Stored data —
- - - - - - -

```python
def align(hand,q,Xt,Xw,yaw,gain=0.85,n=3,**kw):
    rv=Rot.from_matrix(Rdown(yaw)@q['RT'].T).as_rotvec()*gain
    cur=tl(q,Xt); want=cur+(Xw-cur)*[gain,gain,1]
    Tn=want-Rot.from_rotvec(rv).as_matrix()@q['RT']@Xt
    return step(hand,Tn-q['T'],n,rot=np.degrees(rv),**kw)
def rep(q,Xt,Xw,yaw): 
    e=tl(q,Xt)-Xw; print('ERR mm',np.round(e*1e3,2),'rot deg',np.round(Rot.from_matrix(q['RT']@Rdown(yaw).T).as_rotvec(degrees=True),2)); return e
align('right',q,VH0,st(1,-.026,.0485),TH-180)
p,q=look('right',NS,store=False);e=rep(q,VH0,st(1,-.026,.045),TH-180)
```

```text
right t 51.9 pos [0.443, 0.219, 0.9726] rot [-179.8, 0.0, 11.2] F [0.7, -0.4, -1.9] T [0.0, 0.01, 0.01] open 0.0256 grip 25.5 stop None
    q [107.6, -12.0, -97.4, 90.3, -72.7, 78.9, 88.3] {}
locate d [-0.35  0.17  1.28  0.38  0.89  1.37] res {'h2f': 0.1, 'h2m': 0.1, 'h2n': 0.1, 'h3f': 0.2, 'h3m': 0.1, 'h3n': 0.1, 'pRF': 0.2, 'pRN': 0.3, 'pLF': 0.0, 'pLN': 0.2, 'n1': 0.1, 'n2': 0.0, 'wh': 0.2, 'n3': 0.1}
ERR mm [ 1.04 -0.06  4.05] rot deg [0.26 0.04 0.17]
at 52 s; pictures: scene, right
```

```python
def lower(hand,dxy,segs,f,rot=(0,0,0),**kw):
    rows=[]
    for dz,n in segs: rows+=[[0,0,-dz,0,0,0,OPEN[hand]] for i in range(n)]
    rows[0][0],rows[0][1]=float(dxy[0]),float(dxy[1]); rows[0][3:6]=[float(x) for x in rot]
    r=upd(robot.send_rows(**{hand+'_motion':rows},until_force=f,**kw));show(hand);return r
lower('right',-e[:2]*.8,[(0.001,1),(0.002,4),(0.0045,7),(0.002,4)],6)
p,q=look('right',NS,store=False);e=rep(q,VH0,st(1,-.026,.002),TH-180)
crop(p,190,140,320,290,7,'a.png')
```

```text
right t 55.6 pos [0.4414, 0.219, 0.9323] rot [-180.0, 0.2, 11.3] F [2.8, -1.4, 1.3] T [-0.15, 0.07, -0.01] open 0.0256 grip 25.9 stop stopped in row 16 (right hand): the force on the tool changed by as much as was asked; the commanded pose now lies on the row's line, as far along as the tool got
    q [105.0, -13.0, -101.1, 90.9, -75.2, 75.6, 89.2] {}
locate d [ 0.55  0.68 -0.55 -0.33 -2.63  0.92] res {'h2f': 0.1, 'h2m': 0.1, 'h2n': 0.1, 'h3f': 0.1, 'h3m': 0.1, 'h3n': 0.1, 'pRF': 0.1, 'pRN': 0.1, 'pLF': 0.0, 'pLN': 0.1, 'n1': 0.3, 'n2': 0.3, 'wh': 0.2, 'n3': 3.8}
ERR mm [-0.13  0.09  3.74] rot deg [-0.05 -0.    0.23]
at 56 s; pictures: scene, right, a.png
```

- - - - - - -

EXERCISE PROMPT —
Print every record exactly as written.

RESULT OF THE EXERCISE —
```python
def align(hand,q,Xt,Xw,yaw,gain=0.85,n=3,**kw):
    rv=Rot.from_matrix(Rdown(yaw)@q['RT'].T).as_rotvec()*gain
    cur=tl(q,Xt); want=cur+(Xw-cur)*[gain,gain,1]
    Tn=want-Rot.from_rotvec(rv).as_matrix()@q['RT']@Xt
    return step(hand,Tn-q['T'],n,rot=np.degrees(rv),**kw)
def rep(q,Xt,Xw,yaw): 
    e=tl(q,Xt)-Xw; print('ERR mm',np.round(e*1e3,2),'rot deg',np.round(Rot.from_matrix(q['RT']@Rdown(yaw).T).as_rotvec(degrees=True),2)); return e
align('right',q,VH0,st(1,-.026,.0485),TH-180)
p,q=look('right',NS,store=False);e=rep(q,VH0,st(1,-.026,.045),TH-180)
```

```text
right t 51.9 pos [0.443, 0.219, 0.9726] rot [-179.8, 0.0, 11.2] F [0.7, -0.4, -1.9] T [0.0, 0.01, 0.01] open 0.0256 grip 25.5 stop None
    q [107.6, -12.0, -97.4, 90.3, -72.7, 78.9, 88.3] {}
locate d [-0.35  0.17  1.28  0.38  0.89  1.37] res {'h2f': 0.1, 'h2m': 0.1, 'h2n': 0.1, 'h3f': 0.2, 'h3m': 0.1, 'h3n': 0.1, 'pRF': 0.2, 'pRN': 0.3, 'pLF': 0.0, 'pLN': 0.2, 'n1': 0.1, 'n2': 0.0, 'wh': 0.2, 'n3': 0.1}
ERR mm [ 1.04 -0.06  4.05] rot deg [0.26 0.04 0.17]
at 52 s; pictures: scene, right
```

```python
def lower(hand,dxy,segs,f,rot=(0,0,0),**kw):
    rows=[]
    for dz,n in segs: rows+=[[0,0,-dz,0,0,0,OPEN[hand]] for i in range(n)]
    rows[0][0],rows[0][1]=float(dxy[0]),float(dxy[1]); rows[0][3:6]=[float(x) for x in rot]
    r=upd(robot.send_rows(**{hand+'_motion':rows},until_force=f,**kw));show(hand);return r
lower('right',-e[:2]*.8,[(0.001,1),(0.002,4),(0.0045,7),(0.002,4)],6)
p,q=look('right',NS,store=False);e=rep(q,VH0,st(1,-.026,.002),TH-180)
crop(p,190,140,320,290,7,'a.png')
```

```text
right t 55.6 pos [0.4414, 0.219, 0.9323] rot [-180.0, 0.2, 11.3] F [2.8, -1.4, 1.3] T [-0.15, 0.07, -0.01] open 0.0256 grip 25.9 stop stopped in row 16 (right hand): the force on the tool changed by as much as was asked; the commanded pose now lies on the row's line, as far along as the tool got
    q [105.0, -13.0, -101.1, 90.9, -75.2, 75.6, 89.2] {}
locate d [ 0.55  0.68 -0.55 -0.33 -2.63  0.92] res {'h2f': 0.1, 'h2m': 0.1, 'h2n': 0.1, 'h3f': 0.1, 'h3m': 0.1, 'h3n': 0.1, 'pRF': 0.1, 'pRN': 0.1, 'pLF': 0.0, 'pLN': 0.1, 'n1': 0.3, 'n2': 0.3, 'wh': 0.2, 'n3': 3.8}
ERR mm [-0.13  0.09  3.74] rot deg [-0.05 -0.    0.23]
at 56 s; pictures: scene, right, a.png
```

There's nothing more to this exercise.